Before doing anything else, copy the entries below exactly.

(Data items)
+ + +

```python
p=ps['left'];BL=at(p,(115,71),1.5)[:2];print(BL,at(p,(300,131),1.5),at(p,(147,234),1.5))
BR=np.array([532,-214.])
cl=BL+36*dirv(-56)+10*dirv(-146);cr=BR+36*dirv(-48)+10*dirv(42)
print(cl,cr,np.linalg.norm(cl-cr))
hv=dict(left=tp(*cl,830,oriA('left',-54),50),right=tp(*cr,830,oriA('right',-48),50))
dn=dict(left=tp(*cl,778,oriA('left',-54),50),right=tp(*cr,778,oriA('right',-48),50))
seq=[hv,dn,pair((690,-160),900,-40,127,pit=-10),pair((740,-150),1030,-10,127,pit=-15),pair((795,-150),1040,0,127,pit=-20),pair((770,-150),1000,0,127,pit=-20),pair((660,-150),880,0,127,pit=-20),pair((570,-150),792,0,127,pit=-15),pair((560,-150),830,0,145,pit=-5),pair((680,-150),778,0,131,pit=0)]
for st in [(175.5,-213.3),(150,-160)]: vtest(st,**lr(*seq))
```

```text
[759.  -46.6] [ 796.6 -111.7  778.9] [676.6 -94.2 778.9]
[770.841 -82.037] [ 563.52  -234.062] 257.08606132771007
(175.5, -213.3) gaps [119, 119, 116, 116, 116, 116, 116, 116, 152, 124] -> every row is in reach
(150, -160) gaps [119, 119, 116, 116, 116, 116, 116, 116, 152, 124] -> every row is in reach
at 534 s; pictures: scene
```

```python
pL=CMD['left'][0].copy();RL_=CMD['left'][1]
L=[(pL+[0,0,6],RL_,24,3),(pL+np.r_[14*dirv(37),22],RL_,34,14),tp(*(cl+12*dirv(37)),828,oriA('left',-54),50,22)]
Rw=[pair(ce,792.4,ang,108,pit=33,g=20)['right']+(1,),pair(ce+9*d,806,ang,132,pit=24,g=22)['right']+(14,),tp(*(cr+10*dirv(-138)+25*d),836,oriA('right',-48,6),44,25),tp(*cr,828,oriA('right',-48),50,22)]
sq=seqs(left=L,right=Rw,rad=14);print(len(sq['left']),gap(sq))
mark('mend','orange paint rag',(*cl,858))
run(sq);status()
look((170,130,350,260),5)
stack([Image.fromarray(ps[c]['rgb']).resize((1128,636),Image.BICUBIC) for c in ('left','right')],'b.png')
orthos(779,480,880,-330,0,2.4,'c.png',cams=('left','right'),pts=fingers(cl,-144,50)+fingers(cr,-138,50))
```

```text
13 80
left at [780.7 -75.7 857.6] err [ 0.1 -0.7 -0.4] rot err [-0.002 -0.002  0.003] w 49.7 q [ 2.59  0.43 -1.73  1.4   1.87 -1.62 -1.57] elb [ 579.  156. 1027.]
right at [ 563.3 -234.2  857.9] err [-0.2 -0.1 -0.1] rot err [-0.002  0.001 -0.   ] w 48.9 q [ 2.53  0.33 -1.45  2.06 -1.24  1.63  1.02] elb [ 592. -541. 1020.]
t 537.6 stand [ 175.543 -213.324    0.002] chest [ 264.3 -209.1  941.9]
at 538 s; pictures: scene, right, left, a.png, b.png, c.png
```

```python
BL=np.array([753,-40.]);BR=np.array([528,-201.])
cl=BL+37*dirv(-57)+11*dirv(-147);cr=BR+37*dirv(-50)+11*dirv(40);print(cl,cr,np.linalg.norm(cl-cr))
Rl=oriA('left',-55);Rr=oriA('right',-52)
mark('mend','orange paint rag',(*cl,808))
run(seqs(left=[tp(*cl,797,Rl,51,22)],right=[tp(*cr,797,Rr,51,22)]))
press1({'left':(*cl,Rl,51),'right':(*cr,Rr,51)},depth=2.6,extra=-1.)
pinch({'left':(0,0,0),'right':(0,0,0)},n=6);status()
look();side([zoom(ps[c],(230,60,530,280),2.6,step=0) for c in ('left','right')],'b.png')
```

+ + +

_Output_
```python
p=ps['left'];BL=at(p,(115,71),1.5)[:2];print(BL,at(p,(300,131),1.5),at(p,(147,234),1.5))
BR=np.array([532,-214.])
cl=BL+36*dirv(-56)+10*dirv(-146);cr=BR+36*dirv(-48)+10*dirv(42)
print(cl,cr,np.linalg.norm(cl-cr))
hv=dict(left=tp(*cl,830,oriA('left',-54),50),right=tp(*cr,830,oriA('right',-48),50))
dn=dict(left=tp(*cl,778,oriA('left',-54),50),right=tp(*cr,778,oriA('right',-48),50))
seq=[hv,dn,pair((690,-160),900,-40,127,pit=-10),pair((740,-150),1030,-10,127,pit=-15),pair((795,-150),1040,0,127,pit=-20),pair((770,-150),1000,0,127,pit=-20),pair((660,-150),880,0,127,pit=-20),pair((570,-150),792,0,127,pit=-15),pair((560,-150),830,0,145,pit=-5),pair((680,-150),778,0,131,pit=0)]
for st in [(175.5,-213.3),(150,-160)]: vtest(st,**lr(*seq))
```

```text
[759.  -46.6] [ 796.6 -111.7  778.9] [676.6 -94.2 778.9]
[770.841 -82.037] [ 563.52  -234.062] 257.08606132771007
(175.5, -213.3) gaps [119, 119, 116, 116, 116, 116, 116, 116, 152, 124] -> every row is in reach
(150, -160) gaps [119, 119, 116, 116, 116, 116, 116, 116, 152, 124] -> every row is in reach
at 534 s; pictures: scene
```

```python
pL=CMD['left'][0].copy();RL_=CMD['left'][1]
L=[(pL+[0,0,6],RL_,24,3),(pL+np.r_[14*dirv(37),22],RL_,34,14),tp(*(cl+12*dirv(37)),828,oriA('left',-54),50,22)]
Rw=[pair(ce,792.4,ang,108,pit=33,g=20)['right']+(1,),pair(ce+9*d,806,ang,132,pit=24,g=22)['right']+(14,),tp(*(cr+10*dirv(-138)+25*d),836,oriA('right',-48,6),44,25),tp(*cr,828,oriA('right',-48),50,22)]
sq=seqs(left=L,right=Rw,rad=14);print(len(sq['left']),gap(sq))
mark('mend','orange paint rag',(*cl,858))
run(sq);status()
look((170,130,350,260),5)
stack([Image.fromarray(ps[c]['rgb']).resize((1128,636),Image.BICUBIC) for c in ('left','right')],'b.png')
orthos(779,480,880,-330,0,2.4,'c.png',cams=('left','right'),pts=fingers(cl,-144,50)+fingers(cr,-138,50))
```

```text
13 80
left at [780.7 -75.7 857.6] err [ 0.1 -0.7 -0.4] rot err [-0.002 -0.002  0.003] w 49.7 q [ 2.59  0.43 -1.73  1.4   1.87 -1.62 -1.57] elb [ 579.  156. 1027.]
right at [ 563.3 -234.2  857.9] err [-0.2 -0.1 -0.1] rot err [-0.002  0.001 -0.   ] w 48.9 q [ 2.53  0.33 -1.45  2.06 -1.24  1.63  1.02] elb [ 592. -541. 1020.]
t 537.6 stand [ 175.543 -213.324    0.002] chest [ 264.3 -209.1  941.9]
at 538 s; pictures: scene, right, left, a.png, b.png, c.png
```

```python
BL=np.array([753,-40.]);BR=np.array([528,-201.])
cl=BL+37*dirv(-57)+11*dirv(-147);cr=BR+37*dirv(-50)+11*dirv(40);print(cl,cr,np.linalg.norm(cl-cr))
Rl=oriA('left',-55);Rr=oriA('right',-52)
mark('mend','orange paint rag',(*cl,808))
run(seqs(left=[tp(*cl,797,Rl,51,22)],right=[tp(*cr,797,Rr,51,22)]))
press1({'left':(*cl,Rl,51),'right':(*cr,Rr,51)},depth=2.6,extra=-1.)
pinch({'left':(0,0,0),'right':(0,0,0)},n=6);status()
look();side([zoom(ps[c],(230,60,530,280),2.6,step=0) for c in ('left','right')],'b.png')
```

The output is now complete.